Intermediate uveitis in common variable immunodeficiency (CVID) associated with a heterozygous variant in the TNFRSF13B gene.

Purpose: To report on a rare case of intermediate uveitis occurring in a patient with common variable immunodeficiency (CVID) and a heterozygous TNFRSF13B variant.

Methods: Observational case report.

Results: A 23-year-old male presented with a 3-month history of increasing floaters and blurred vision to both eyes. He had been treated with topical and intravitreal corticosteroids by his local ophthalmologist nine months before. Ocular examination demonstrated bilateral intermediate uveitis with retinal vasculitis. He had been treated with intravenous immunoglobulins during childhood, due to primary humoral immunodeficiency. Systemic work-up for other causes of intermediate uveitis was unremarkable, notably no features of systemic sarcoid-like disease were detected. Initial treatment with mycophenolate mofetil showed insufficient response, and upon switching to adalimumab, clinical remission was achieved.
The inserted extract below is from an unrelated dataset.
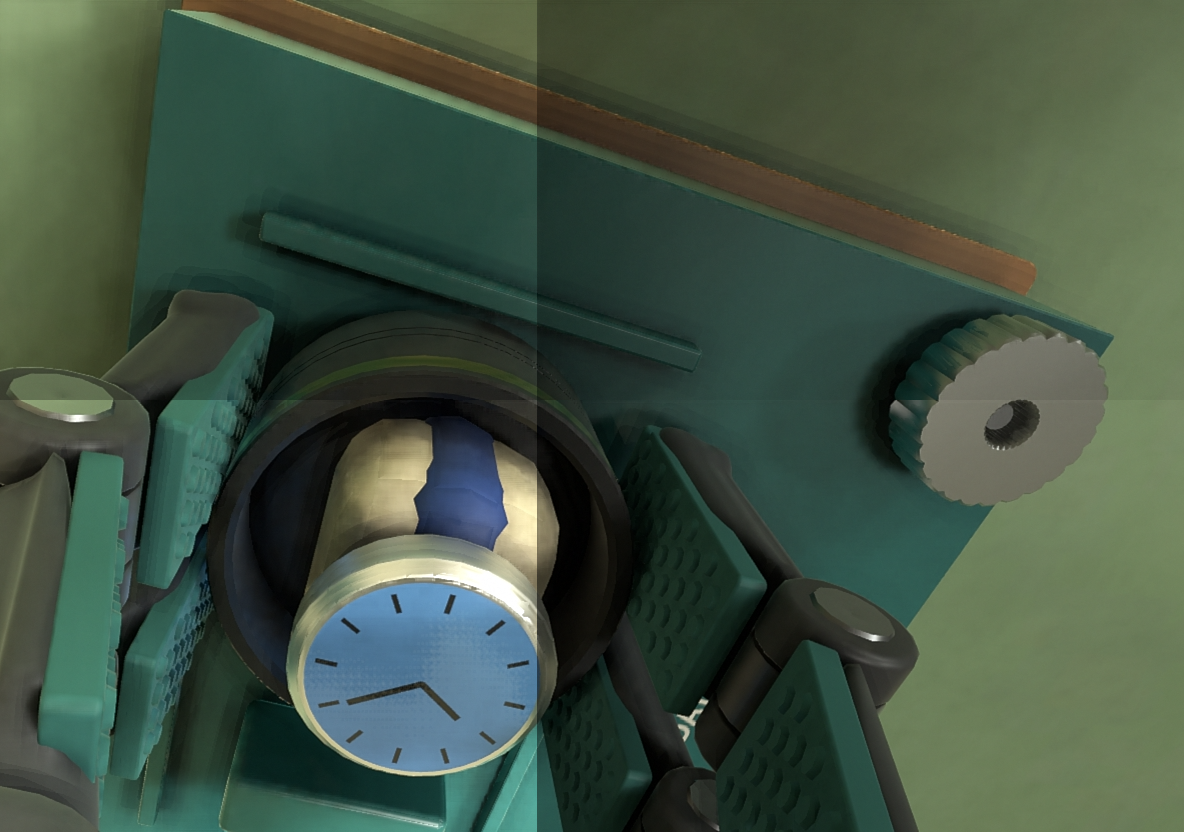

Immunocytometry and genetic work-up revealed a smB+CD21norm subtype of CVID and a heterozygous TNFRSF13B variant.

Conclusion: This report of CVID-associated intermediate uveitis in a patient with a heterozygous TNFRSF13B variant highlights the potential involvement of the eye within CVID-associated autoimmunity and the role for anti-TNF blockade in this challenging group of patients.